Felipe II y la Hegemonía Española
Felipe II consolidó los territorios heredados de Carlos I y consiguió la máxima extensión del imperio en 1580 con la anexión de Portugal y sus colonias, creando "el imperio donde nunca se ponía el sol".
Su política exterior se basó en defender el catolicismo y mantener la hegemonía europea. Derrotó a Francia en San Quintín, formó la Santa Liga con el Papa y Venecia para derrotar a los turcos en Lepanto (1571), y frenó el avance otomano por Europa.
Las tensiones con Inglaterra crecieron con Isabel I, que ayudaba a los rebeldes flamencos. Felipe II organizó la Armada Invencible para invadir Inglaterra, pero fracasó. En Flandes envió al Duque de Alba para sofocar la rebelión calvinista, pero no pudo evitar la independencia de Holanda.
El Conde-Duque de Olivares y las Rebeliones
Felipe IV dejó el poder en manos de su valido, el Conde-Duque de Olivares, quien pretendió centralizar el poder con la Unión de Armas: todos los reinos debían aportar hombres y dinero para el imperio sin excepciones.
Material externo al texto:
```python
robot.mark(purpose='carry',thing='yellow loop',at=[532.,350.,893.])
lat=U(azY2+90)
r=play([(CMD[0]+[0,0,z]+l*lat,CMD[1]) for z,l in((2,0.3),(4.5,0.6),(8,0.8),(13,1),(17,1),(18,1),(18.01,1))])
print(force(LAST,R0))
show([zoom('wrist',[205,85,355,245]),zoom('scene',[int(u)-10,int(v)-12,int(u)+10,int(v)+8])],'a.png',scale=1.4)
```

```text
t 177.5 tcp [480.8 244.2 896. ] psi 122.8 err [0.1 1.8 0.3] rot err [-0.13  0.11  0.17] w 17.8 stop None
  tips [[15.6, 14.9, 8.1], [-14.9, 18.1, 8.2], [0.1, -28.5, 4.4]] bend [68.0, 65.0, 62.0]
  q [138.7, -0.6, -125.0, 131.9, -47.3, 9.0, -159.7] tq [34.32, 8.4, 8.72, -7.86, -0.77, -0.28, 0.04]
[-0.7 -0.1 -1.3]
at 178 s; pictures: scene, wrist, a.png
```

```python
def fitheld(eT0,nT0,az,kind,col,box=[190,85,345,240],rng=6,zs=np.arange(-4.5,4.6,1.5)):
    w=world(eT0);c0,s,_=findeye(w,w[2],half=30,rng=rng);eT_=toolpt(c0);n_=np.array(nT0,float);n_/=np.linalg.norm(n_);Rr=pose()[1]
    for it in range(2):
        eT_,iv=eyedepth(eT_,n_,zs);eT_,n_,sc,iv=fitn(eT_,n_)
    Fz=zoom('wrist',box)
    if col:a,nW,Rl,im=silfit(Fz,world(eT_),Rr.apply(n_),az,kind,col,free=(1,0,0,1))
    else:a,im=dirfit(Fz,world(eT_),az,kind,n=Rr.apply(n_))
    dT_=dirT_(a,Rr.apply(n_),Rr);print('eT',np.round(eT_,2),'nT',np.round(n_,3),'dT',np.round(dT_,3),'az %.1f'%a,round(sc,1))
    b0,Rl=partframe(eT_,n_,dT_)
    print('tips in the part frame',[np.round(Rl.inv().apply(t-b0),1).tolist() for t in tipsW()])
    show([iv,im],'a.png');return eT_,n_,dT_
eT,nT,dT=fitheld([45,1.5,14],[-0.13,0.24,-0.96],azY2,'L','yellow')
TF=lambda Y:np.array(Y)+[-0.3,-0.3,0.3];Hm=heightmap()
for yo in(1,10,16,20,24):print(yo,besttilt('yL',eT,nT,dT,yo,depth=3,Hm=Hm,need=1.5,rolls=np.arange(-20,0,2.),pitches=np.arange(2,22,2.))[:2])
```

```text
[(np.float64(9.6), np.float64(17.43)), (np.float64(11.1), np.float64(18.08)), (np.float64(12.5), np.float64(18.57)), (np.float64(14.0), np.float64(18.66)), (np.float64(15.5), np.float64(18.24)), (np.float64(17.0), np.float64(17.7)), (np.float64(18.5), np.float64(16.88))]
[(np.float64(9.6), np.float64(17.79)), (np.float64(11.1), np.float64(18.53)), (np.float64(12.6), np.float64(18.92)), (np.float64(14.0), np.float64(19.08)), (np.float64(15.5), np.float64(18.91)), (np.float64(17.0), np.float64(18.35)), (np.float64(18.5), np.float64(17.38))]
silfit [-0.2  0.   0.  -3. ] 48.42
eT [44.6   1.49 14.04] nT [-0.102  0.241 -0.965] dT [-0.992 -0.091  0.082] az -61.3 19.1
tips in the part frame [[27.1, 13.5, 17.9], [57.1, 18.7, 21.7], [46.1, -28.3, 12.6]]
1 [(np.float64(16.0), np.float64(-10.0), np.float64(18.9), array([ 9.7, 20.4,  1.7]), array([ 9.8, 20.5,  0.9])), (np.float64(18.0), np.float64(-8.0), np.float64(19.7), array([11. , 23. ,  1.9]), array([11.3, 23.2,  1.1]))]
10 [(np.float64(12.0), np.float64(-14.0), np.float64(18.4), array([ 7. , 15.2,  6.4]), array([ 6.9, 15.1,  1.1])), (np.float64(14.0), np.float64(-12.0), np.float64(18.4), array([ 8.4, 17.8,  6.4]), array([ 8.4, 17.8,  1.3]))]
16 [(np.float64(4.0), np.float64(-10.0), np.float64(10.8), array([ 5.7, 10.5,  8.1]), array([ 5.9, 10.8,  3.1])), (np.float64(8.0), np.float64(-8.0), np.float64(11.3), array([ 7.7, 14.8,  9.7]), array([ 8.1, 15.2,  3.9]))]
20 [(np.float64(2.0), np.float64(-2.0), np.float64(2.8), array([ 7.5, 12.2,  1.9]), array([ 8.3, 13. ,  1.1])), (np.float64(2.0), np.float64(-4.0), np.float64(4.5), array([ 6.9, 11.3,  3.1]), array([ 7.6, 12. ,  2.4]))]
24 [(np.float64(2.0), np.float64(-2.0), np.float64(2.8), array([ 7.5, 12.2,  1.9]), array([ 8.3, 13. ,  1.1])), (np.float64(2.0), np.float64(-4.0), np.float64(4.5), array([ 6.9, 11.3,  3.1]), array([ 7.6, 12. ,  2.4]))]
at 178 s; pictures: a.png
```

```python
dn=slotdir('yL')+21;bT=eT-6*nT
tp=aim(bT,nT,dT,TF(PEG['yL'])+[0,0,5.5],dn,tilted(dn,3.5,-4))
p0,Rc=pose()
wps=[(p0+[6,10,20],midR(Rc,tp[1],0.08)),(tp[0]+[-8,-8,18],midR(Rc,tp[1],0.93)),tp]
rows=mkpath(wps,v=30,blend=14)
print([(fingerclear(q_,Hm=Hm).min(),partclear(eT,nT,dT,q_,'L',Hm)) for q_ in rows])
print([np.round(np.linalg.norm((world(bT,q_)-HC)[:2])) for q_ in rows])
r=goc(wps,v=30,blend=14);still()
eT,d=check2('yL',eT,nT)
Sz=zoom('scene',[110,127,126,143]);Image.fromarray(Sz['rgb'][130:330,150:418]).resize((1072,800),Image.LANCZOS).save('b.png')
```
La situación explotó con la guerra contra Francia. Cataluña se rebeló en 1640 tras el Corpus de Sangre, donde asesinaron al virrey, y buscó apoyo francés. La rebelión duró doce años hasta que Barcelona se rindió en 1652.
El mismo año, Portugal se rebeló proclamando rey al Duque de Braganza. Esta vez Felipe IV no pudo recuperarla y la independencia portuguesa se consolidó. Las rebeliones de 1640 hicieron fracasar la política de Olivares, quien se retiró del gobierno.
Lección histórica: El intento de centralización excesiva provocó rebeliones que debilitaron gravemente el imperio español.